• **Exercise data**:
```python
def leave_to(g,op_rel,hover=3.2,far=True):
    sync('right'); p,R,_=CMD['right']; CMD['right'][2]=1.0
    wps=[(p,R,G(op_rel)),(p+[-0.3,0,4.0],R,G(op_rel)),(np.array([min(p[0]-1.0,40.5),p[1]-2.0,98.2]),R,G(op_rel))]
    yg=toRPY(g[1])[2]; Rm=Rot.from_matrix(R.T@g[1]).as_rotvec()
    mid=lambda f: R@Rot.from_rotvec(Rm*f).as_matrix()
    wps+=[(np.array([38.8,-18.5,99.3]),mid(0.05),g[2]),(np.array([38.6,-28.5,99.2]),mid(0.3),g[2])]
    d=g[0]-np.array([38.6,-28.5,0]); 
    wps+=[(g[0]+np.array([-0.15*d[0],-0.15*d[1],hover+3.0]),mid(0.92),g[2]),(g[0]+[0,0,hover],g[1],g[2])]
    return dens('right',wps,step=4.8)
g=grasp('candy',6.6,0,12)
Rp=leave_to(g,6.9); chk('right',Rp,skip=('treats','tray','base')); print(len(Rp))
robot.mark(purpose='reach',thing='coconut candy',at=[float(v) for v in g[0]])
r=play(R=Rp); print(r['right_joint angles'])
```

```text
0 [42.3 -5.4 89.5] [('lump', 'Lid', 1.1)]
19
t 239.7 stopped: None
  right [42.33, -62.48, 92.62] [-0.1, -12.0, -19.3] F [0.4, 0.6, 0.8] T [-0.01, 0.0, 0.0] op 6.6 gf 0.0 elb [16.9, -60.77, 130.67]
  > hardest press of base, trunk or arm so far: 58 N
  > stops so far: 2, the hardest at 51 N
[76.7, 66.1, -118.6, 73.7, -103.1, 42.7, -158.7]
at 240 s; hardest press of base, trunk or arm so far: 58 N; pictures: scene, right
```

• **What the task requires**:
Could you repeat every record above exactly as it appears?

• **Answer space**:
```python
def leave_to(g,op_rel,hover=3.2,far=True):
    sync('right'); p,R,_=CMD['right']; CMD['right'][2]=1.0
    wps=[(p,R,G(op_rel)),(p+[-0.3,0,4.0],R,G(op_rel)),(np.array([min(p[0]-1.0,40.5),p[1]-2.0,98.2]),R,G(op_rel))]
    yg=toRPY(g[1])[2]; Rm=Rot.from_matrix(R.T@g[1]).as_rotvec()
    mid=lambda f: R@Rot.from_rotvec(Rm*f).as_matrix()
    wps+=[(np.array([38.8,-18.5,99.3]),mid(0.05),g[2]),(np.array([38.6,-28.5,99.2]),mid(0.3),g[2])]
    d=g[0]-np.array([38.6,-28.5,0]); 
    wps+=[(g[0]+np.array([-0.15*d[0],-0.15*d[1],hover+3.0]),mid(0.92),g[2]),(g[0]+[0,0,hover],g[1],g[2])]
    return dens('right',wps,step=4.8)
g=grasp('candy',6.6,0,12)
Rp=leave_to(g,6.9); chk('right',Rp,skip=('treats','tray','base')); print(len(Rp))
robot.mark(purpose='reach',thing='coconut candy',at=[float(v) for v in g[0]])
r=play(R=Rp); print(r['right_joint angles'])
```

```text
0 [42.3 -5.4 89.5] [('lump', 'Lid', 1.1)]
19
t 239.7 stopped: None
  right [42.33, -62.48, 92.62] [-0.1, -12.0, -19.3] F [0.4, 0.6, 0.8] T [-0.01, 0.0, 0.0] op 6.6 gf 0.0 elb [16.9, -60.77, 130.67]
  > hardest press of base, trunk or arm so far: 58 N
  > stops so far: 2, the hardest at 51 N
[76.7, 66.1, -118.6, 73.7, -103.1, 42.7, -158.7]
at 240 s; hardest press of base, trunk or arm so far: 58 N; pictures: scene, right
```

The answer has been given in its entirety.